His first date as leader, Conception Vessel, appeared on ECM in 1972; Tribute followed in 1974. A stable ensemble formed in 1977 that included tenor saxophonist Joe Lovano yielded several additional ECM sessions before guitarist Bill Frisell joined in 1980. Further recordings for ECM and Soul Note preceded a move to JMT in 1988, where he began a lengthy run of distinguished albums with Monk in Motian. In the 1990s he also directed the Electric Bebop Band, whose personnel included saxophonist Joshua Redman, guitarists Kurt Rosenwinkel and Brad Shepik, and bassist Stomu Takeishi. Signing with Winter & Winter in 1998, he initiated another steady stream of releases beginning with 2000 + One in 1999, Europe in 2001, and Holiday for Strings in 2002.

Returning to ECM in 2005, he issued I Have the Room Above Her that year, Garden of Eden in 2006, and Time and Time Again in 2007. The fifth installment in his standards series, On Broadway, Vol. 5, appeared in 2009, followed in 2010 by the trio album Lost in a Dream on ECM. Several projects surfaced in 2011, among them Consort in Motion, an exploration of Renaissance and Baroque composers; the concert recording Live at Birdland on ECM; and Windmills of Your Mind, featuring guitarist Bill Frisell, on Winter & Winter.

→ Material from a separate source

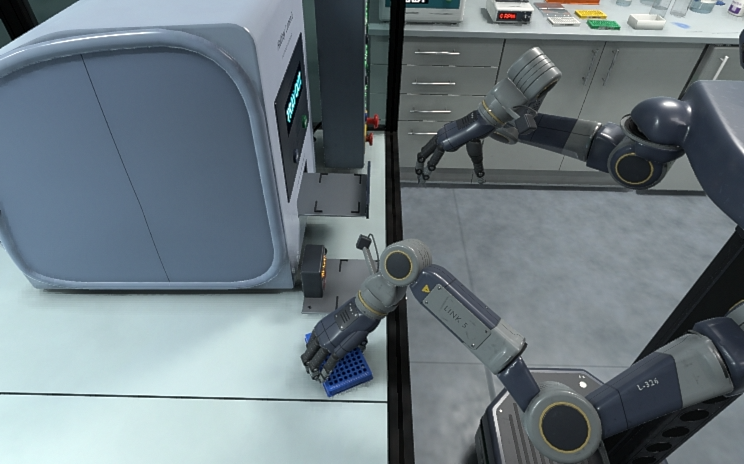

A profoundly influential presence on the creative-music landscape, Motian died in New York City in the early hours of November 22, 2011, at the age of eighty, from complications of myelodysplastic syndrome, a bone-marrow disorder. Further Explorations, featuring pianist Chick Corea and bassist Eddie Gomez, was released posthumously by Concord in January 2012. Two years later ECM issued the archival Hamburg ’72, documenting a trio performance with Keith Jarrett and Charlie Haden. When Will the Blues Leave, issued in 2019, captured a 1999 Swiss concert by Paul Bley’s trio that also included bassist Gary Peacock.